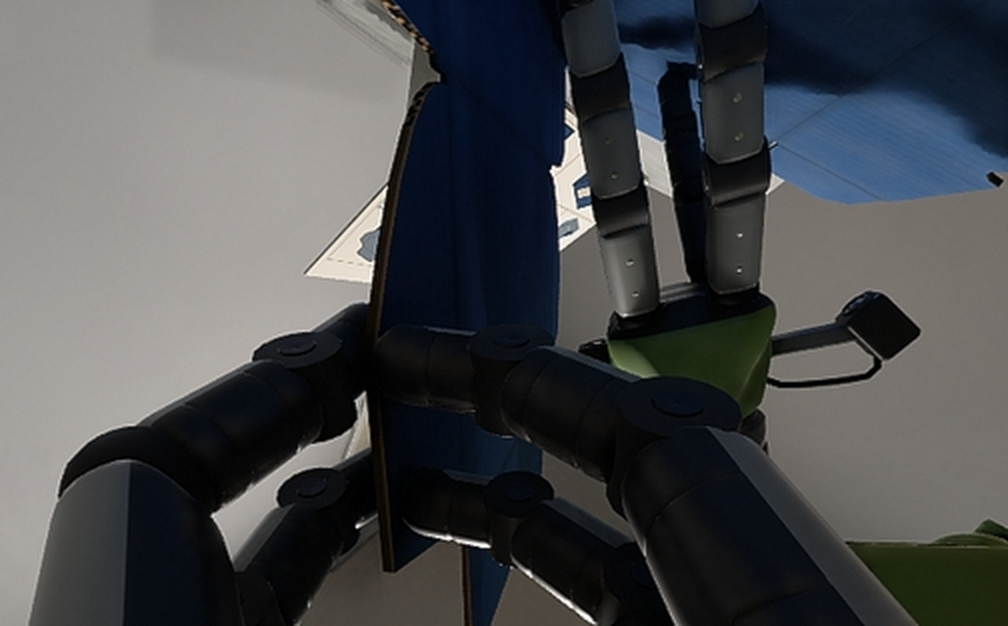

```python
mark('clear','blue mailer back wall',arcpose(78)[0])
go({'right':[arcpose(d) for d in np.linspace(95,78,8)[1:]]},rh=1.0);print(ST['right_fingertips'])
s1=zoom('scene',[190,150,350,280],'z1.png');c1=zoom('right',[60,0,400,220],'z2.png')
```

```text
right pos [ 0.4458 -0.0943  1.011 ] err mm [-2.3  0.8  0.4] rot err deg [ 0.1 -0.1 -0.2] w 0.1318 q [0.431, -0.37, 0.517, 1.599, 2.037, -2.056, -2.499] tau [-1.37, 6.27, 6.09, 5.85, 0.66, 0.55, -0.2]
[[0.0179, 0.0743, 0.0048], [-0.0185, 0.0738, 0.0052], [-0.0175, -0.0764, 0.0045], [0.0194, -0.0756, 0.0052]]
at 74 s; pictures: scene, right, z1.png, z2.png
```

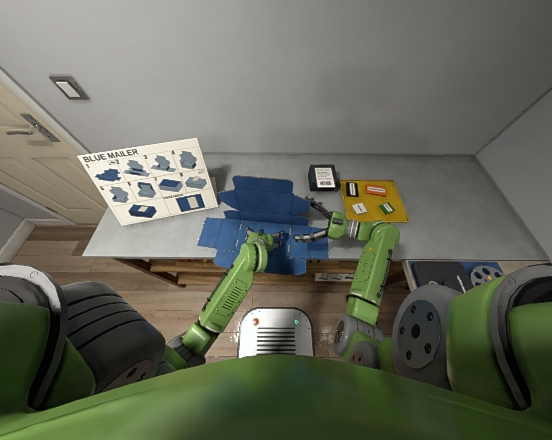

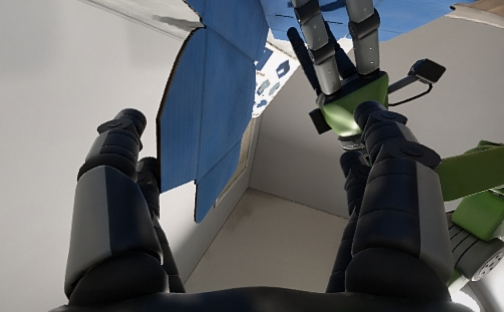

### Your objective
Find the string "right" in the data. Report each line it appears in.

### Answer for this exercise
go({'right':[arcpose(d) for d in np.linspace(95,78,8)[1:]]},rh=1.0);print(ST['right_fingertips'])
s1=zoom('scene',[190,150,350,280],'z1.png');c1=zoom('right',[60,0,400,220],'z2.png')
right pos [ 0.4458 -0.0943  1.011 ] err mm [-2.3  0.8  0.4] rot err deg [ 0.1 -0.1 -0.2] w 0.1318 q [0.431, -0.37, 0.517, 1.599, 2.037, -2.056, -2.499] tau [-1.37, 6.27, 6.09, 5.85, 0.66, 0.55, -0.2]
at 74 s; pictures: scene, right, z1.png, z2.png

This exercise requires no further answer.